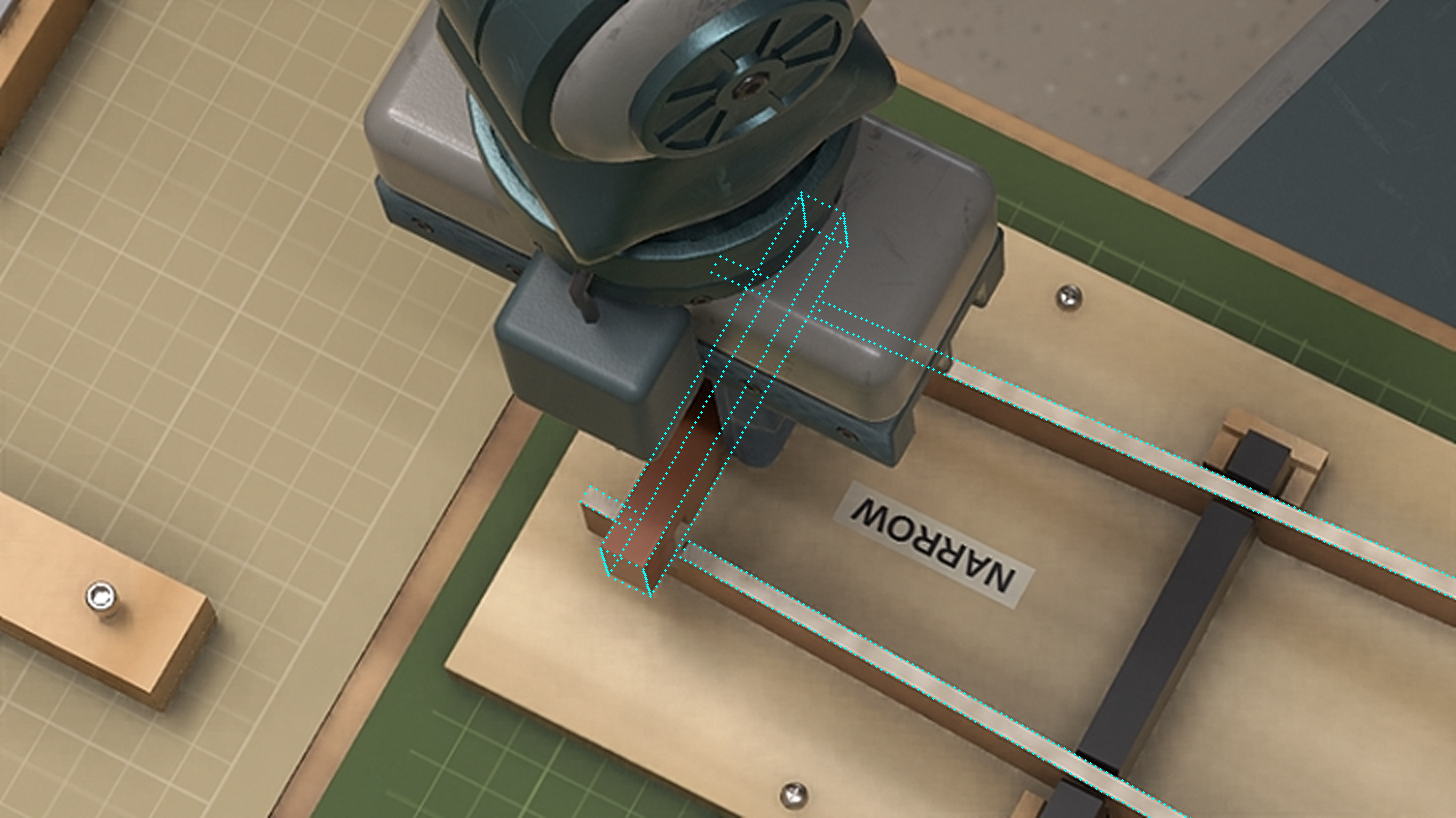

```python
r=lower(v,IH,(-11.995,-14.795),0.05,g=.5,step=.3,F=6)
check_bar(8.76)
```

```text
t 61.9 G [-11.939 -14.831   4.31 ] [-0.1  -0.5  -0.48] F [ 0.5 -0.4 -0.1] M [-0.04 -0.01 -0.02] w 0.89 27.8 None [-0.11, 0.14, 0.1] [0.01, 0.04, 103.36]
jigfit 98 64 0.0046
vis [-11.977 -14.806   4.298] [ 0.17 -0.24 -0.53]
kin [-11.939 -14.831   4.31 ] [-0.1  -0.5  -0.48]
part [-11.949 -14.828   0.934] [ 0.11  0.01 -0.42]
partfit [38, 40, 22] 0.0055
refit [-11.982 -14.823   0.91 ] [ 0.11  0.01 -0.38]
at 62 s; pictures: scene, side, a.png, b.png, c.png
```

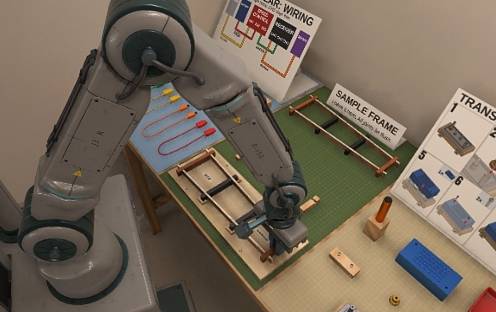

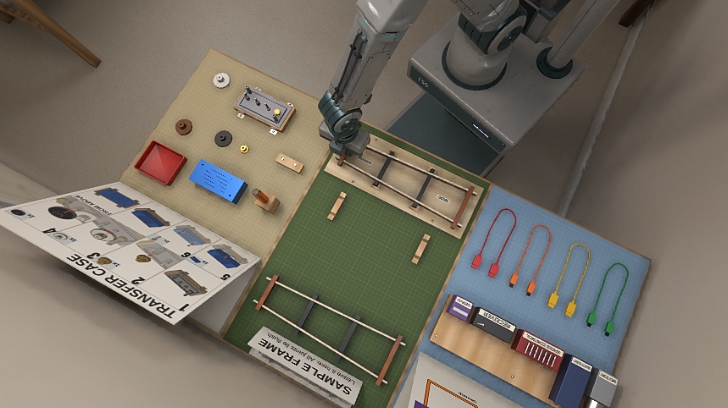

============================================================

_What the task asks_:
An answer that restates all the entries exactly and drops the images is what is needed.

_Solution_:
```python
r=lower(v,IH,(-11.995,-14.795),0.05,g=.5,step=.3,F=6)
check_bar(8.76)
```

```text
t 61.9 G [-11.939 -14.831   4.31 ] [-0.1  -0.5  -0.48] F [ 0.5 -0.4 -0.1] M [-0.04 -0.01 -0.02] w 0.89 27.8 None [-0.11, 0.14, 0.1] [0.01, 0.04, 103.36]
jigfit 98 64 0.0046
vis [-11.977 -14.806   4.298] [ 0.17 -0.24 -0.53]
kin [-11.939 -14.831   4.31 ] [-0.1  -0.5  -0.48]
part [-11.949 -14.828   0.934] [ 0.11  0.01 -0.42]
partfit [38, 40, 22] 0.0055
refit [-11.982 -14.823   0.91 ] [ 0.11  0.01 -0.38]
at 62 s; pictures: scene, side, a.png, b.png, c.png
```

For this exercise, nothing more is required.